The critters were housed at the Longos' upstate farm before a DEC raid on Oct. 30, 2024 that officials said was sparked by anonymous complaints of animal mistreatment.
The animals' heads were cut off by state officials within hours so their brains could be tested for rabies after the frightened squirrel allegedly bit a handler's leather glove — setting off a massive backlash to the DEC's behavior.
'His death stopped people in their tracks, from the president of the United States to the chief justice of the Supreme Court, to celebrities to everyday New Yorkers,' said Assemblyman Blumencranz, who pointed out that the tests which cost P'Nut and Fred their lives came back negative for rabies.
'They were not dangerous. They were not sick. They were not wild threats roaming the streets. They were rescues — loved, nurtured, and safe,' he said.

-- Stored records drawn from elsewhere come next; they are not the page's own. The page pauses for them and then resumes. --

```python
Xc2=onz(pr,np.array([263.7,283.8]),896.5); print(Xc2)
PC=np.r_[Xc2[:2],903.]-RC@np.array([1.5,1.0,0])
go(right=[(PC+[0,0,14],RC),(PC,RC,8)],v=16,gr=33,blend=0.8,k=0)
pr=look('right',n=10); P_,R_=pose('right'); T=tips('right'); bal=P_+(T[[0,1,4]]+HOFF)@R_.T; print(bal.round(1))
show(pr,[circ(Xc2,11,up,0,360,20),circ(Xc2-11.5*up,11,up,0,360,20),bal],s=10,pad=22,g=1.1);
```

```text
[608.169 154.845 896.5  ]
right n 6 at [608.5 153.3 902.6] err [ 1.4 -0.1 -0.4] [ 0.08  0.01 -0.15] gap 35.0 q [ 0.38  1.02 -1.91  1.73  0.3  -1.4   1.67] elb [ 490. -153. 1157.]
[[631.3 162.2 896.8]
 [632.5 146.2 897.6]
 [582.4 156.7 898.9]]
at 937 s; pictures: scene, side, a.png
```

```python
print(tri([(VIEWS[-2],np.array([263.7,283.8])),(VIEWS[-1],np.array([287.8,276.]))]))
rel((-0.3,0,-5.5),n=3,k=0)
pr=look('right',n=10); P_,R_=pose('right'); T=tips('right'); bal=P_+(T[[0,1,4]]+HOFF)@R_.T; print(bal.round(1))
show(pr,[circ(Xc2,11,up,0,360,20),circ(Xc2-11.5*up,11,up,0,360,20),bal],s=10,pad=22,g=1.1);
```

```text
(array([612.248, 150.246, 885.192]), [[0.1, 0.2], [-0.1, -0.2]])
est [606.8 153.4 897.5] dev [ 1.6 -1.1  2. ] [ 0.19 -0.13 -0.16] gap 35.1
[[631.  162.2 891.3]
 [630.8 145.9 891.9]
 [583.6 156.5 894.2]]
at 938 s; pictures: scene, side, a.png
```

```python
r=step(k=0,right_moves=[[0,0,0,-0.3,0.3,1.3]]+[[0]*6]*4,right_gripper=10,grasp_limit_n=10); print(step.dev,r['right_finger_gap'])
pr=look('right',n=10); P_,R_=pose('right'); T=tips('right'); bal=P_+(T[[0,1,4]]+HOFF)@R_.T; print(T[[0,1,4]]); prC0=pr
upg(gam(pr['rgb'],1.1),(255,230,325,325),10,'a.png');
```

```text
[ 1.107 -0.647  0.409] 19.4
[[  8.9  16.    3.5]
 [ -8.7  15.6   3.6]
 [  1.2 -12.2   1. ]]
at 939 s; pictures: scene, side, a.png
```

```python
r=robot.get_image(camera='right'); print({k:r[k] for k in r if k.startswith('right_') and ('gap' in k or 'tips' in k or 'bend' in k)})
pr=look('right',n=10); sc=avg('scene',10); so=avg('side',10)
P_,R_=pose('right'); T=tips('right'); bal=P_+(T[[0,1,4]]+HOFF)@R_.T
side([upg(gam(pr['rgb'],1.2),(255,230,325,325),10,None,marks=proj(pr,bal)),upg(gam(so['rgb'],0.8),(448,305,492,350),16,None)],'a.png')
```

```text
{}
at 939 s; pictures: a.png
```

'Here is the cold, hard truth. It is too little, too late. Words don't save P'Nut and Fred, and words won't save the next animal, or the next family, unless we change the law.'
The bill would also require an administrative hearing before any animals can be seized or euthanized from wildlife sanctuaries, unless their is hard proof of an immediate threat to the public.
During the announcement Tuesday, Longo and other speakers stood before a lectern adorned with banner emulating the yellow Revolutionary War-era Gadsden flag — with the image of rattlesnake replaced by a squirrel perched atop the words 'Don't Tread on Me.'
There was also a picture of Fred, and one of P'Nut in his tiny one-gallon cowboy hat.